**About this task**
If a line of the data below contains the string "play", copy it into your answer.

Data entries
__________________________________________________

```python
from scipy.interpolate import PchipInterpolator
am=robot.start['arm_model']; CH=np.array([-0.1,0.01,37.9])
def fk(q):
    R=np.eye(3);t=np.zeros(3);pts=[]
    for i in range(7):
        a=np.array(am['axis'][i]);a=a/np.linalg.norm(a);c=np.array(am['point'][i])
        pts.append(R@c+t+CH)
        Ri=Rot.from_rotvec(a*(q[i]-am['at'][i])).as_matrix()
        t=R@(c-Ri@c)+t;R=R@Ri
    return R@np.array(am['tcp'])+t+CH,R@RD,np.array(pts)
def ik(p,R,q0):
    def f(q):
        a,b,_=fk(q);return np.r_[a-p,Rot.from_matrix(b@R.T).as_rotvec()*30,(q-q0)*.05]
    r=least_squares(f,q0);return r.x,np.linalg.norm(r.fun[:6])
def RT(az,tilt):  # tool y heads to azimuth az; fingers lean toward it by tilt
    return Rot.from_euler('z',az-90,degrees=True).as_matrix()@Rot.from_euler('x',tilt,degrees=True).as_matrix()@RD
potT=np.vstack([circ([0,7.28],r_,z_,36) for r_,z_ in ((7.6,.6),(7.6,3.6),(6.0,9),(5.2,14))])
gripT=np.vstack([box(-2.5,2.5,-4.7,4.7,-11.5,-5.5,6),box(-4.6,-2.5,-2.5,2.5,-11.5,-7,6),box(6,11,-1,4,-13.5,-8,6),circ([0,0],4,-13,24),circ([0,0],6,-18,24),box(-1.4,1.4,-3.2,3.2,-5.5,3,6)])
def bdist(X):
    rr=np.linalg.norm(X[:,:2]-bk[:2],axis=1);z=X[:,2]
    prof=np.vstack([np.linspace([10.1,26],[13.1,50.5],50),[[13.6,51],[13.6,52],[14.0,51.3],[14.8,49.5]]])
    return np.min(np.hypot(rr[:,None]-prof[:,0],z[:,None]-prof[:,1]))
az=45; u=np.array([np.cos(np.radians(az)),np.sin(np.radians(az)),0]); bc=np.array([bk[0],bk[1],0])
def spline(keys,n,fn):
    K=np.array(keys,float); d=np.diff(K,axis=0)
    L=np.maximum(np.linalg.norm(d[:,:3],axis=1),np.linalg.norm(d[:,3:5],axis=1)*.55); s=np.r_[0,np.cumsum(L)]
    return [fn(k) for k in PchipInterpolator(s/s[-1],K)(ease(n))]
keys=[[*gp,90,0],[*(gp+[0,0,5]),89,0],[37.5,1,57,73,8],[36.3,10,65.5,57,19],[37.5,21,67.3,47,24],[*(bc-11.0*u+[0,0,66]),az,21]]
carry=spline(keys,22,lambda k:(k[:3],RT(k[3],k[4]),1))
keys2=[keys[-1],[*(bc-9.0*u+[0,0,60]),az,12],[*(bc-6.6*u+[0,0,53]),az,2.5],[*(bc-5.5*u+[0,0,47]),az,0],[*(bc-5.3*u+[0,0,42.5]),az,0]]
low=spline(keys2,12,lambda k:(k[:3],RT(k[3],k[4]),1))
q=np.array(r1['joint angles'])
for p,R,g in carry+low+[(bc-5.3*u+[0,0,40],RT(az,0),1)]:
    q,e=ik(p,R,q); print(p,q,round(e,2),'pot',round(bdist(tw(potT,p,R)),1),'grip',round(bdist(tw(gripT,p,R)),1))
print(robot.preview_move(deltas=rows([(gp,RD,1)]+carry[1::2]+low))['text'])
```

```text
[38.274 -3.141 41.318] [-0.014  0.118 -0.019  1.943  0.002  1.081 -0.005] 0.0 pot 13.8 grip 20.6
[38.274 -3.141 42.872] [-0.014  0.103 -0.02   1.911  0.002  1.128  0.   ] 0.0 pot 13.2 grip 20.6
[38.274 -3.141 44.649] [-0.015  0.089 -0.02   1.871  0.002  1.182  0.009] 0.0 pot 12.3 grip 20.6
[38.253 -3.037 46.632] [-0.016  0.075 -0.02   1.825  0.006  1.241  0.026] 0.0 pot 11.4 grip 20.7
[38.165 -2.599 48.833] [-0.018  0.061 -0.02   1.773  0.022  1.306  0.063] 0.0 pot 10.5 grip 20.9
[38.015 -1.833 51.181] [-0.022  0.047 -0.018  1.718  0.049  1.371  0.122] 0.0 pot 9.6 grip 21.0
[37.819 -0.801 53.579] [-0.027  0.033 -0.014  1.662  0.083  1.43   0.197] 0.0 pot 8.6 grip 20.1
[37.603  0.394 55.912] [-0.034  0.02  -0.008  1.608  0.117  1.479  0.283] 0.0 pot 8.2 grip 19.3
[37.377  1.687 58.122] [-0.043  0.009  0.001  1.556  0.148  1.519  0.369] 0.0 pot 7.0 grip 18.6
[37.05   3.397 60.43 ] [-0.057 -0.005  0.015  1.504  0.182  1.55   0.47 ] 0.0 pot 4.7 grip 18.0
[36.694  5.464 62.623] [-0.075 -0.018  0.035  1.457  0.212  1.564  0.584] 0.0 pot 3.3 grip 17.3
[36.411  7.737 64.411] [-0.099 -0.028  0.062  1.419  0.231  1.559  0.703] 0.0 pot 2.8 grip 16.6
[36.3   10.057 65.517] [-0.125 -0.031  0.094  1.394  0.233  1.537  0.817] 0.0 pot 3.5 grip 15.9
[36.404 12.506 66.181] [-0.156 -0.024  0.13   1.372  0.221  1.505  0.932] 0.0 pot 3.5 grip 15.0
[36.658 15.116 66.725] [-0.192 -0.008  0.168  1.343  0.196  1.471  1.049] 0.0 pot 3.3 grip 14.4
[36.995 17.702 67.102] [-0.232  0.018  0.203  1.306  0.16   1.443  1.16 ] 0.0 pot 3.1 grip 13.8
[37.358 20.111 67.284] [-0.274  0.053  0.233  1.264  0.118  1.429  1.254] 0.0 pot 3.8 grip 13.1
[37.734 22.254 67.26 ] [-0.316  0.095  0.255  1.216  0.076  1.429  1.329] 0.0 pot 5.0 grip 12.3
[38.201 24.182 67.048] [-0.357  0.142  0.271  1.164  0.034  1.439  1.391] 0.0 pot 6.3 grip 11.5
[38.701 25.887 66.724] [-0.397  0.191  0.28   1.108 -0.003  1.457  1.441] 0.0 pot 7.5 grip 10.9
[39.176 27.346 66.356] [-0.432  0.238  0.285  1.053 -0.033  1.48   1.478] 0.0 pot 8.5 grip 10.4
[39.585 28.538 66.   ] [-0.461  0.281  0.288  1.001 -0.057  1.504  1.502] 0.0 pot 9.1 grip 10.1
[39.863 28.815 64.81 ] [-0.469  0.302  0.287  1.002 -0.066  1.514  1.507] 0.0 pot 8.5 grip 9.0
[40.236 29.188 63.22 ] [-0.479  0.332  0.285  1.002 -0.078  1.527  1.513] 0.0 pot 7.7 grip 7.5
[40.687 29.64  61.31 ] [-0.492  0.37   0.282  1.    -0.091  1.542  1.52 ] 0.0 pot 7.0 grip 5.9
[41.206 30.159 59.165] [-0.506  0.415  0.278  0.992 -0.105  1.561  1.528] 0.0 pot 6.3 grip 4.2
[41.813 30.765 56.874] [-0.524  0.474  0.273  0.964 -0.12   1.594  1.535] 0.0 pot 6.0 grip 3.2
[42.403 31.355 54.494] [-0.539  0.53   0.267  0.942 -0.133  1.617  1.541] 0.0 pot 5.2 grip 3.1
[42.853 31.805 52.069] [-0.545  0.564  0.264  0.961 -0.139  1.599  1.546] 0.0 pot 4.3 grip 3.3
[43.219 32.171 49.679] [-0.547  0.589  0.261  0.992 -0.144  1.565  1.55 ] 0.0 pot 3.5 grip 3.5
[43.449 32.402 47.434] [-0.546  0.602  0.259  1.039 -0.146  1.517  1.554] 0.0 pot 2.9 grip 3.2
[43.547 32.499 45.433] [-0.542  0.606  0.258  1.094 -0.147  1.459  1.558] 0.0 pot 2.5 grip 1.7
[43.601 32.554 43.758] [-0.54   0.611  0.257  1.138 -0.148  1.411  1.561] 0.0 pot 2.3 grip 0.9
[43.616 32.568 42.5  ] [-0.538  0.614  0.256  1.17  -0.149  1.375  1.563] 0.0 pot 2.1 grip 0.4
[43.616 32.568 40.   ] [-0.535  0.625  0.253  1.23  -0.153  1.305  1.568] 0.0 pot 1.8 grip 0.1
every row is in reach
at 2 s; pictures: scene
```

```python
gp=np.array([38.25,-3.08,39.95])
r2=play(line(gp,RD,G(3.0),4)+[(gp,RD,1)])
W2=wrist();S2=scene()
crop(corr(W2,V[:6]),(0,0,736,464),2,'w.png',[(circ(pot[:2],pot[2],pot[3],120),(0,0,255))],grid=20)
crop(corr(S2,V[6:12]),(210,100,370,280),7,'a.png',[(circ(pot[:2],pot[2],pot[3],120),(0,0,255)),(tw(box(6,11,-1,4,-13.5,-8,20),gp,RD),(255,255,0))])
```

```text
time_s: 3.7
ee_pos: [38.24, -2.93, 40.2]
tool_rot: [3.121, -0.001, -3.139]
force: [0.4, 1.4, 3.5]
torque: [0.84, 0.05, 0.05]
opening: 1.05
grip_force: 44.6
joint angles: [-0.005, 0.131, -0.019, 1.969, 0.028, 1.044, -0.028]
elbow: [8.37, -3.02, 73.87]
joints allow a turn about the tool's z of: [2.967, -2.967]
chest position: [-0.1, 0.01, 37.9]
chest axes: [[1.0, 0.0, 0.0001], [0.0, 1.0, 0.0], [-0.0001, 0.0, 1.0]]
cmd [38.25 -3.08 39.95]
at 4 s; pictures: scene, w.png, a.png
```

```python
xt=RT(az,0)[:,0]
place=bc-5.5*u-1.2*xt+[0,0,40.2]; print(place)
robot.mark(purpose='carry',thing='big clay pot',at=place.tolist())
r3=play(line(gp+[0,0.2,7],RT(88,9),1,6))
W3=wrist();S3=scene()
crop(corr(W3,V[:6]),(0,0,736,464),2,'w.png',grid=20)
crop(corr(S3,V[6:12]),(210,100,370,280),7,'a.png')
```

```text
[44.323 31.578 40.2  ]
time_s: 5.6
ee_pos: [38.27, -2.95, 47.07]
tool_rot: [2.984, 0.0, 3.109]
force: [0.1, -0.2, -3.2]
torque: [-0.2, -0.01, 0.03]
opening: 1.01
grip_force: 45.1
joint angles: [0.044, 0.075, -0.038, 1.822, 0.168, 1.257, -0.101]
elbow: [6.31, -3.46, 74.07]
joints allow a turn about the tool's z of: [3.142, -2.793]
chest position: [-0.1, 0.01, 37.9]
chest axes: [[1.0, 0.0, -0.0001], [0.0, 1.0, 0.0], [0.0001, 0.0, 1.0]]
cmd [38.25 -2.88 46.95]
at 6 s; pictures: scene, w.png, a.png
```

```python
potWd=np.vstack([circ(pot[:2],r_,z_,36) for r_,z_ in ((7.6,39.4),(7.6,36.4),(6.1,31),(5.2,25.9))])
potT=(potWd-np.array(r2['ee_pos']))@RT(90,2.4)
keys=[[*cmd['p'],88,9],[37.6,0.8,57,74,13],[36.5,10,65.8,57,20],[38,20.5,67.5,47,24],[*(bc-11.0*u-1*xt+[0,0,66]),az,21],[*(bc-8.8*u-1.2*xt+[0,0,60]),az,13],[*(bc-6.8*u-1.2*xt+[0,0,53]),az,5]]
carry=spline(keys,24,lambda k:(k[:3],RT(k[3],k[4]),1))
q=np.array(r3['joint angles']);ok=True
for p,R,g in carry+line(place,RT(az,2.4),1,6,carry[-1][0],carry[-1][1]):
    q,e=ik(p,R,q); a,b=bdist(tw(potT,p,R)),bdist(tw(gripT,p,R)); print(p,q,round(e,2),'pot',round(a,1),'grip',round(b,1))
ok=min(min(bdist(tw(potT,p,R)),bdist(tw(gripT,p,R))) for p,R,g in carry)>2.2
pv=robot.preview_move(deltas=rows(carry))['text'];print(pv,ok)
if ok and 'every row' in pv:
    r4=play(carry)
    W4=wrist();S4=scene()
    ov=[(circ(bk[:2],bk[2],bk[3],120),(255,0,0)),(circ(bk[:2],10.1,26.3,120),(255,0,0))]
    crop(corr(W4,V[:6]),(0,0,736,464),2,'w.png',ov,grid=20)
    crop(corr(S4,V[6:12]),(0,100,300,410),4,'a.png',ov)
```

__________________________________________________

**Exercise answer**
r2=play(line(gp,RD,G(3.0),4)+[(gp,RD,1)])
r3=play(line(gp+[0,0.2,7],RT(88,9),1,6))
    r4=play(carry)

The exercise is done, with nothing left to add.